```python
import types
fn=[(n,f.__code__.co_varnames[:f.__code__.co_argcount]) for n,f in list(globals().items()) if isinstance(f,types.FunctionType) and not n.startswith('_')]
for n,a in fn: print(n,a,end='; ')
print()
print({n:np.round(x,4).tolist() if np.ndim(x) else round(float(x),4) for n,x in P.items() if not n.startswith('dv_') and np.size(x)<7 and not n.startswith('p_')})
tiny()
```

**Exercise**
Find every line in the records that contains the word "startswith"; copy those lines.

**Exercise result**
fn=[(n,f.__code__.co_varnames[:f.__code__.co_argcount]) for n,f in list(globals().items()) if isinstance(f,types.FunctionType) and not n.startswith('_')]
print({n:np.round(x,4).tolist() if np.ndim(x) else round(float(x),4) for n,x in P.items() if not n.startswith('dv_') and np.size(x)<7 and not n.startswith('p_')})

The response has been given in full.